Restaurant information
- Location: 818 E Pike Street, Seattle, King, Washington, 98122, United States
- Coordinates: 47°36′51″N 122°19′16″W﻿ / ﻿47.6142°N 122.3211°W
- Website: capitolcider.com

= Capitol Cider =

Cider house in Seattle, Washington, U.S.

Capitol Cider is a cider house and restaurant in Seattle, in the U.S. state of Washington.

== Description ==
According to Thrillist, Capitol Cider is "Seattle's first cider bar (and the country's second)". Located on Capitol Hill, the cider house has a gluten-free menu and approximately 150 ciders. Food options have included steak, pork chops, burgers, fish and chips, gnocchi, Seattle-style hot dogs, cider-battered cod with French fries, and vegetables.

The brunch menu has included short rib hash, banana bread French toast, and cider mimosas. In addition to cider, the restaurant has served beer, cocktails, mead, and wine.

Capitol Cider's interior features couches, a fireplace, shuffleboard, and a bookcase stocked with board games. Lonely Planet has said, "The best cider pub in Seattle is far more than a taproom for apple-infused alcoholic beverages – although the 20-item cider menu is, of course, a big bonus. There's decent food, live music, game nights, craft beer, cocktails and a wonderful 'pub' feel set off by its cozy booths and portrait-bedecked walls."

== History ==
Owners Spencer Reilly and Julie Tall took opened the bar in June 2013. Capitol Cider had "the largest selection of cider on tap" in the United States, as of 2013. The business hosted a Seattle Seahawks viewing party in 2015.

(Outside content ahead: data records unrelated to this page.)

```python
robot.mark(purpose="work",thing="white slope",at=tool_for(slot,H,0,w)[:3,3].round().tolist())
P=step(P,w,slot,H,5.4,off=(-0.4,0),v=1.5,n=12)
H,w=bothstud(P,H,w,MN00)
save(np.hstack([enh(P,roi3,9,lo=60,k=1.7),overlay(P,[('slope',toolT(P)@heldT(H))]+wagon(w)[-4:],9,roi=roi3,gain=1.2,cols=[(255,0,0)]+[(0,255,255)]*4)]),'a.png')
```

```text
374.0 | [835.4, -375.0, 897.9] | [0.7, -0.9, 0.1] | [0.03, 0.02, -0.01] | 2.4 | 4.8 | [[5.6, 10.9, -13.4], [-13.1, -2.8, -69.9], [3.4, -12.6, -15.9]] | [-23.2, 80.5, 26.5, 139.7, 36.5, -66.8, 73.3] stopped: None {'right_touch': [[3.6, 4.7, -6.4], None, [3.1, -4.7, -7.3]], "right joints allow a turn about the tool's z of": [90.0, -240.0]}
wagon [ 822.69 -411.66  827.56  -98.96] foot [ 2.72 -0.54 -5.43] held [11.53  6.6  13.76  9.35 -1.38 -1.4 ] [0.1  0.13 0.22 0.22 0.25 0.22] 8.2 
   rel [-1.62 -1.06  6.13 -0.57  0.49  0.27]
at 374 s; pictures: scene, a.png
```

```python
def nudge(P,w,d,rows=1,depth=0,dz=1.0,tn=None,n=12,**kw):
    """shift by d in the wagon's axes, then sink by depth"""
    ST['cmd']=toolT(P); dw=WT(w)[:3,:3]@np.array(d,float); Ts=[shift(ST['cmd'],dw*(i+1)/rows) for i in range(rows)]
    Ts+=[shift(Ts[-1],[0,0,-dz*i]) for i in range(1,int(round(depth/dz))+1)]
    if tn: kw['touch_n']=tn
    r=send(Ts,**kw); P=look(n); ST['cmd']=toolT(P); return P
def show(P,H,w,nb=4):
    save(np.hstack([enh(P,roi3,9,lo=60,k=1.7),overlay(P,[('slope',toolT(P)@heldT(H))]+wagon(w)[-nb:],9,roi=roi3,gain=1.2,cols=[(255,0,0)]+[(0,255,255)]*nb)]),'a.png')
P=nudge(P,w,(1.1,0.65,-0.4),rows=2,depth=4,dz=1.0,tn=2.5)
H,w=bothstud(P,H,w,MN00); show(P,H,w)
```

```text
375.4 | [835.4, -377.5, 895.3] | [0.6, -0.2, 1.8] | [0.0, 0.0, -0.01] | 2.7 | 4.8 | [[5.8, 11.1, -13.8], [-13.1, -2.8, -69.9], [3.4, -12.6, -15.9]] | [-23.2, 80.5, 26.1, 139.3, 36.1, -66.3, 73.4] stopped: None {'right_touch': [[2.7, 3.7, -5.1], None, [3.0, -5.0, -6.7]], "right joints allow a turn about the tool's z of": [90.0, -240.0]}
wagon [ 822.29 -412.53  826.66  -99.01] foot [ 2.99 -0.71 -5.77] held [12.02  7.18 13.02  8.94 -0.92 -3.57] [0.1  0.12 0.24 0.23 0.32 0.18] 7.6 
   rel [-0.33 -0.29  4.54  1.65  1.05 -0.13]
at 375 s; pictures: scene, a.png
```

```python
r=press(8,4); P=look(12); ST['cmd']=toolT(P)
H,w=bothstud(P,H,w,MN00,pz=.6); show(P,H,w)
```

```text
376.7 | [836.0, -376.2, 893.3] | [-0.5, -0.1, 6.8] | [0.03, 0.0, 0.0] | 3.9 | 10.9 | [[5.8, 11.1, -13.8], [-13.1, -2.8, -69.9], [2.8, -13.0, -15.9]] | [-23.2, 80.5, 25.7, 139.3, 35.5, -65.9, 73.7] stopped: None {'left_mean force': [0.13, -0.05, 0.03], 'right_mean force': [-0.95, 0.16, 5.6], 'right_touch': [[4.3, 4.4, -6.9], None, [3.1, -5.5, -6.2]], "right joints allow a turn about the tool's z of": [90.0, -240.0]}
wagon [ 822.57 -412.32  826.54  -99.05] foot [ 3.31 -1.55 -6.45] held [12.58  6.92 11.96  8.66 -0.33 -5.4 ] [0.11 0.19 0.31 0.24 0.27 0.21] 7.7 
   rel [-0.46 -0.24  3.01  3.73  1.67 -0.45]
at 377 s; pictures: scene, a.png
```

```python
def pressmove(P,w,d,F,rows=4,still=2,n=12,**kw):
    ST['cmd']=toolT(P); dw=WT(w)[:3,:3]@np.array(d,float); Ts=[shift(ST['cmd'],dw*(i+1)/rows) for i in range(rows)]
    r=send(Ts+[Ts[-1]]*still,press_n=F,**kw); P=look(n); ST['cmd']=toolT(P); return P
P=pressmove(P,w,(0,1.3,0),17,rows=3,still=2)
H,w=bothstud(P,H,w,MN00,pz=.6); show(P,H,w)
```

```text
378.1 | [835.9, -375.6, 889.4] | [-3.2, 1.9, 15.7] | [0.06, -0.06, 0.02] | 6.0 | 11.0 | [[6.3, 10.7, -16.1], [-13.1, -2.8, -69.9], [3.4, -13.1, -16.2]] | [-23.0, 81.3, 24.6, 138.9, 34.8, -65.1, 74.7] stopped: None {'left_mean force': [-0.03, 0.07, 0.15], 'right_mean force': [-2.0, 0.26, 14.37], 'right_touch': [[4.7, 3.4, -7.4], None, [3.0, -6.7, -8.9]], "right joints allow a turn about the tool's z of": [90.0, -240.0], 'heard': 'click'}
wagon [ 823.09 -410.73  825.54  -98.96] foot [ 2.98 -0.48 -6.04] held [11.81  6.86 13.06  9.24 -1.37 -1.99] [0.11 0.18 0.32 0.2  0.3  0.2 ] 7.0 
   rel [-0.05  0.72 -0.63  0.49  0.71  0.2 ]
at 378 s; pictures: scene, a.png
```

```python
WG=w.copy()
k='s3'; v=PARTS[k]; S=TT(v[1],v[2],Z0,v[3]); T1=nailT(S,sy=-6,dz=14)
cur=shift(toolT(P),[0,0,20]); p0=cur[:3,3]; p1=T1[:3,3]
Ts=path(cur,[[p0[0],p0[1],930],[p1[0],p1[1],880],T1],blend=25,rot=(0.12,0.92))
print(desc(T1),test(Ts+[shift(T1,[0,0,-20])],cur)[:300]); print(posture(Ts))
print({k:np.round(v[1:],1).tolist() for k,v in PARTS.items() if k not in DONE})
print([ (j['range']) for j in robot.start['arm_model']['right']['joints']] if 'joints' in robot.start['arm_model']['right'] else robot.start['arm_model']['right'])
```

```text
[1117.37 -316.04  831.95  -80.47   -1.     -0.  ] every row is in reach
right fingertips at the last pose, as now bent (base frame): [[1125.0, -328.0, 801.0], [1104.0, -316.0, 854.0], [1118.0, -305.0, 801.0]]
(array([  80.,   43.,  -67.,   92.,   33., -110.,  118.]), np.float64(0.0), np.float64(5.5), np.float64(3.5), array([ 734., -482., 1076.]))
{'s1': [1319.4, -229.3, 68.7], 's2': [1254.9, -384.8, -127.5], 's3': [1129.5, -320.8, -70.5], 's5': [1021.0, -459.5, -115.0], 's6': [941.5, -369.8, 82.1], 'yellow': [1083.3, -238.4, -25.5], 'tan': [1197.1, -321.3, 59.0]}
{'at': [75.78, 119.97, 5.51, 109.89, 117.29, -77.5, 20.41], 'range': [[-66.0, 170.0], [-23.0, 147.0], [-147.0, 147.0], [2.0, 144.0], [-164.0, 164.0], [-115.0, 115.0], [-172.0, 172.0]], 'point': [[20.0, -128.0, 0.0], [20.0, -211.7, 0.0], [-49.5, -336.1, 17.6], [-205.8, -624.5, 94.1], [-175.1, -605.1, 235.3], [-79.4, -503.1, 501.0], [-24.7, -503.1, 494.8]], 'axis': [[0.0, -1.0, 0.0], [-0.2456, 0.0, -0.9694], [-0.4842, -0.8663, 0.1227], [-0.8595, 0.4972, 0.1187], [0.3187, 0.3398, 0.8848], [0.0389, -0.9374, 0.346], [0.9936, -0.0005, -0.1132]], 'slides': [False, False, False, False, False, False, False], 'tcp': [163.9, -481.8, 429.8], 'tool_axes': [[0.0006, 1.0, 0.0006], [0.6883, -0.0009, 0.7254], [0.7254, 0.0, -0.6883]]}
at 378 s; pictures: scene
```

Erik Jackson has been a chef at the restaurant.

== Reception ==
In 2013, Eater Seattle called Capitol Cider "a perfect hang out". Dylan Joffe, Maggy Lehmicke, and Sabra Boyd included Capitol Cider in Eater Seattle's 2022 overview of "where to eat fantastic gluten-free food in Seattle".

In 2017, Aimee Rizzo of The Infatuation wrote, "If you think cider houses are dumb, then you clearly haven’t been to Capitol Cider. It feels like being 16 and hanging out with your friends in your basement playing board games, but without any mildew smells, and with alcohol you obtained legally... If you're lucky enough to get a table, break out the Cards Against Humanity and grab a pint of something semi-dry if you're into the classics, or a funky apple mead if you're feeling like a medieval court jester (or just adventurous)." She also included Capitol Cider in a 2022 list of "The 18 Best Bars in Seattle".